Sans venir, sans partir

Chers amis, cela a été une grande joie pour nous d'être avec vous les six derniers jours, et vous avez arrosé de nombreuses bonnes graines en nous. S'il-vous-plaît, souvenez-vous, quand vous retournez à votre ville, essayez de créer un groupe de pratiquants afin d'organiser les récitations des cinq entraînements de pleine conscience, organiser des cérémonies de thé, organiser des sessions de méditation assise, organiser des sessions de méditation marchée, pour nourrir notre pratique. Et nous sommes la continuation du Bouddha. Chacun de nous devrait être une torche afin d'aider à transmettre la lumière du Bouddha à la prochaine génération. Et nous avons la chance d'être ensemble de nouveau dans le futur. Les monastiques et les enfants sont invités à se lever et nous allons chanter quelque chose ensemble, pour offrir nos remerciements au Bouddha et maîtres qui nous ont aidé, supporté durant cette retraite. Après ceci, nous ferons une méditation marchée ensemble. Les enfants sont invités à se lever avec les monastiques, et nous allons chanter la chanson : 'No coming, no going' (Sans venir, sans partir). Les enfants sont invités ici en haut, et aussi les membres de l'ordre de l'inter-être, s'il-vous-plaît, levez-vous.
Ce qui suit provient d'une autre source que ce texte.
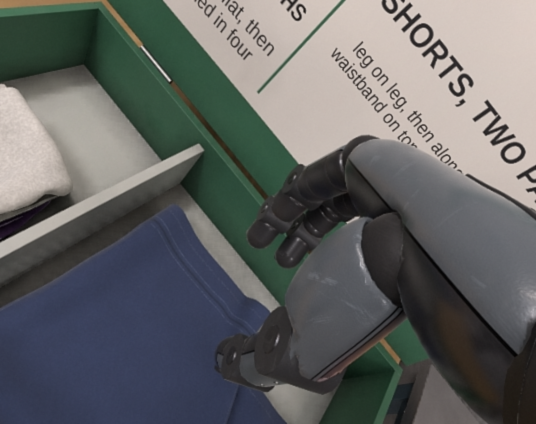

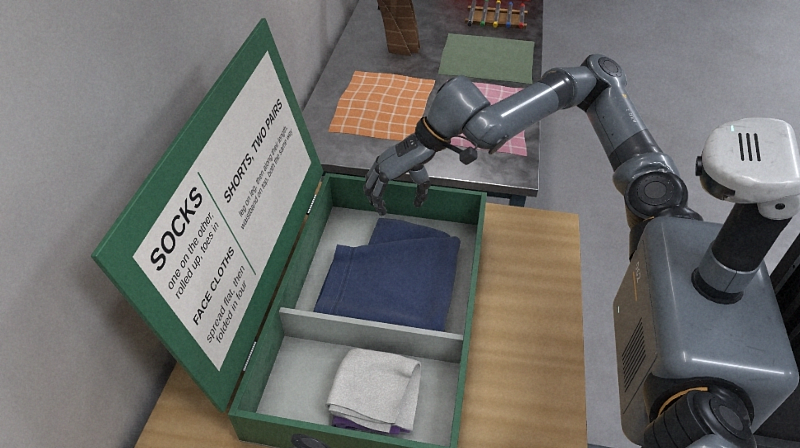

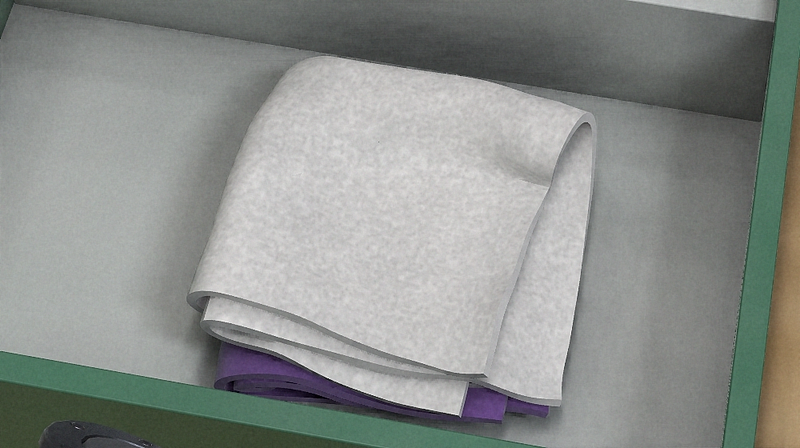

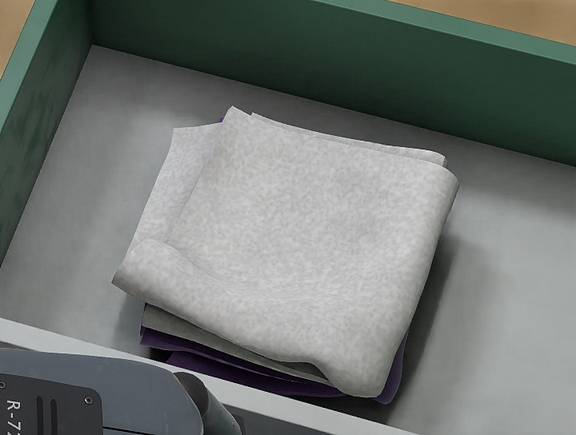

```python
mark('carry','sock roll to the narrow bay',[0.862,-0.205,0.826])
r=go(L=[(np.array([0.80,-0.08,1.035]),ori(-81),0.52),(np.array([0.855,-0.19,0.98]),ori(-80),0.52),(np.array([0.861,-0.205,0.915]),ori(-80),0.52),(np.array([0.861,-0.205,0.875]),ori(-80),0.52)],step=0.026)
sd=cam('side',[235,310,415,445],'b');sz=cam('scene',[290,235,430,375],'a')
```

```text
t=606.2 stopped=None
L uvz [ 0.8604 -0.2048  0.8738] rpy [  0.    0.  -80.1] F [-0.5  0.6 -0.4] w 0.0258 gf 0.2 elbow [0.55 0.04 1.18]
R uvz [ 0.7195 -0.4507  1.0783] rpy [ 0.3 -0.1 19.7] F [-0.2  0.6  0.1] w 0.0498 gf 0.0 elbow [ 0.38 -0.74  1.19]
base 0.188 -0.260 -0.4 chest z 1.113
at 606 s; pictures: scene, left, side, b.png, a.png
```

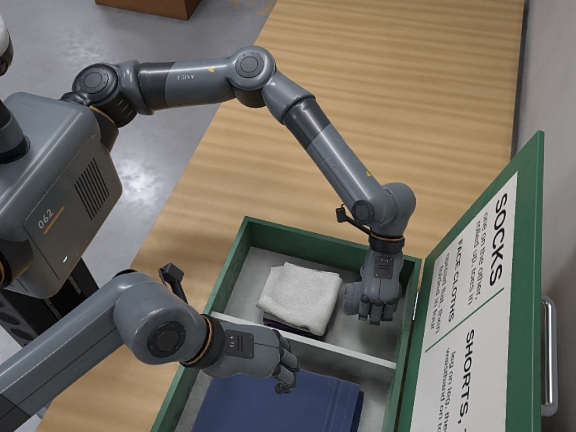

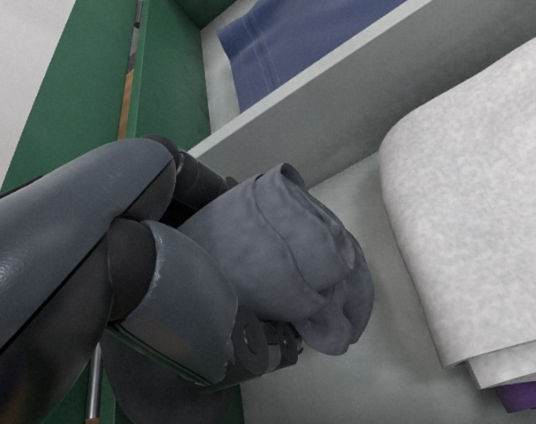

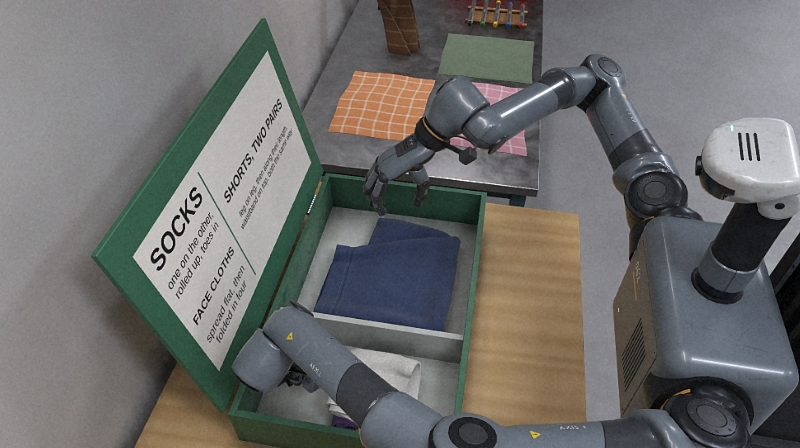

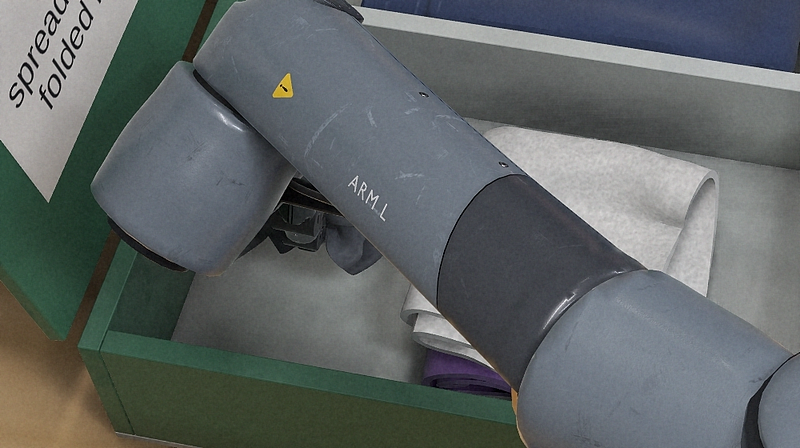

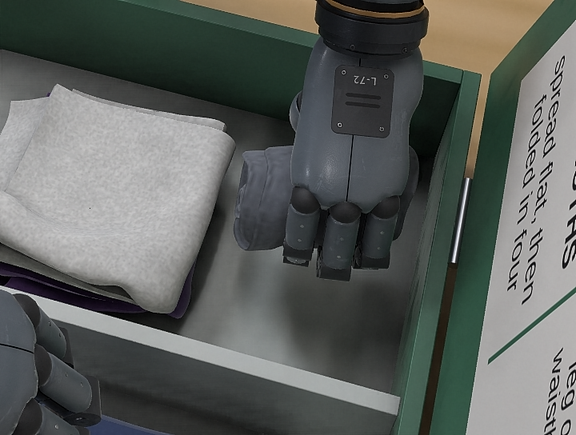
No coming, no going, no after, no before, I hold you close to me, I release you to be so free, because I am in you, and you are in me, because I am in you, and you are in me.
Sans venir, sans partir, ni avant, ni après, je te tiens près de moi, et je te laisse pour être libre, parce que je suis en toi, et tu es en moi, parce que je suis en toi, et tu es en moi.
No coming, no going, no after, no before, I hold you close to me, I release you to be so free, because I am in you, and you are in me, because I am in you, and you are in me.